Data Mining and Knowledge Discovery in Industrial Engineering

1Dalian University of Technology, Dalian 116023, China
2Department of Electrical and Computer Engineering, University of Alberta, Edmonton, AB, Canada T6G 2G7
3Systems Research Institute, Polish Academy of Sciences, 01-447 Warsaw, Poland
4University of Salerno, 84081 Baronissi (Salerno), Italy

Received 12 June 2013; Accepted 12 June 2013

Copyright © 2013 Jun Zhao et al. This is an open access article distributed under the Creative Commons Attribution License, which permits unrestricted use, distribution, and reproduction in any medium, provided the original work is properly cited.


Data mining and knowledge discovery play an increasingly important role in the field of industrial engineering, which becomes highly visible considering currently available vast amounts of data being generated every day. This special issue devoted to data mining and knowledge discovery comprises 11 exciting papers. The three main research areas are meticulously discussed, including data-driven based supervisory learning, unsupervised learning, and fault identification. Furthermore, two of the papers concentrate on the data feature extraction and the computational intelligence based optimization.

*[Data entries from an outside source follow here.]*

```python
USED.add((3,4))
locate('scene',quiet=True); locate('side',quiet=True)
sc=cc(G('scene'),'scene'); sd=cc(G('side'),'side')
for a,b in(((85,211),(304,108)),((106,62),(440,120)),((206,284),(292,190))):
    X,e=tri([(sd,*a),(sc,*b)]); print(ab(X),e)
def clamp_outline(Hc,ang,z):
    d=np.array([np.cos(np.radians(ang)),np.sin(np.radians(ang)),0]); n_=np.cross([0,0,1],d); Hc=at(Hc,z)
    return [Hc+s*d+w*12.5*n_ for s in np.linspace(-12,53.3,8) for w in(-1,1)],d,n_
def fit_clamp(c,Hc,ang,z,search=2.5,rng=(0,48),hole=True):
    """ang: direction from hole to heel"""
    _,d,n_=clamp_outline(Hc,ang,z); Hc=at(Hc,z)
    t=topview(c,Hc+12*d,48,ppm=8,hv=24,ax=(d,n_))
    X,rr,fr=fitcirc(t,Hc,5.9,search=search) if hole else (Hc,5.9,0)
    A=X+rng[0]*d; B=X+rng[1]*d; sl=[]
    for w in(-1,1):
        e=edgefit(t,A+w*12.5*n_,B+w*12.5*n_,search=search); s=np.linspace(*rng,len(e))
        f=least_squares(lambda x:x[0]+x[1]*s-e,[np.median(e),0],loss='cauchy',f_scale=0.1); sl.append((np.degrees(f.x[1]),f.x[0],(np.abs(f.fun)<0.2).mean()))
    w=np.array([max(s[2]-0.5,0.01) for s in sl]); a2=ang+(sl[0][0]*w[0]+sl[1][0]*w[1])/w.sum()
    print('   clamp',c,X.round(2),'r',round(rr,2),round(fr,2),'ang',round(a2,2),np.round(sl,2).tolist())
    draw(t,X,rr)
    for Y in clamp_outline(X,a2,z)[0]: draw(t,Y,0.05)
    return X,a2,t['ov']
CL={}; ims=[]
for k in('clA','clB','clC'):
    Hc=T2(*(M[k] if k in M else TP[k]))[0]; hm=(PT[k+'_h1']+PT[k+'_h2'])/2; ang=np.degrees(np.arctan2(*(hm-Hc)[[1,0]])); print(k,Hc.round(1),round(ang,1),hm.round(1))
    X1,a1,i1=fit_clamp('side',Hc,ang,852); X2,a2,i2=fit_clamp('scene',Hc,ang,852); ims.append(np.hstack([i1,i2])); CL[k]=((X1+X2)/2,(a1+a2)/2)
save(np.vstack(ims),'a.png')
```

First, four of the papers report works in the field of data-driven based supervisory learning. Q. Wu and W. Wang propose a piecewise-smooth SVM for an identification problem by designing a twice continuously differentiable function. A fuzzy neural network based regression model is suggested by T. Chen and R. Romanowski for the job cycle time prediction in a wafer fabrication factory. In the perspective of regression prediction, there are two papers elaborating on this issue. A MIMO relationship model reported by W. Mao et al. describes the dynamic similarity between vibration responses of structure, where the multiple-dimensional SVM and ELM based algorithms are employed. In H. Yang and S. Fong paper, an incremental optimization mechanism for a decision tree is proposed to deal with tree size explosion, overfitting, and imbalanced class distribution.

Two of the papers are devoted to unsupervised learning, especially for the data clustering. The paper by J. Tan and R. Wang designs an SNN similarity based clustering algorithm combined with the structure of graph theory. And, by supplying the clustered and ranked knowledge, C. Hu et al. employ the KaM_CLU algorithm and centre_rank strategy for the model improvement to enhance its efficiency and effectiveness.

Three of the papers deal with essential aspects of fault identification and the data processing in industry. An effective approach to identify the faults of variance shifting in a multivariate process is presented by Y. Shao and C. Hou and Y. Liu et al.’s paper improves the GTD based data imputation by introducing a Gaussian membership function, which finds its application in the energy data center in steel industry. The paper authored by G. Xiong et al. is concerned with a representation of fuzzy knowledge and a realization of reasoning mechanisms for fault diagnosis in power system by using a graphical model.

Y. An et al. extract the geometric features from 3D point cloud data to study the corresponding similarity indicators by using the behaviors of chord lengths, angle variations, and principal curvatures. Y. Li and N. Tan report on a self-adapting Computational Intelligence aimed at developing an optimization task along with its solution to the fleet assignment problem.

By bringing forward this special issue, we hope the readers will find these studies interesting and highly stimulating.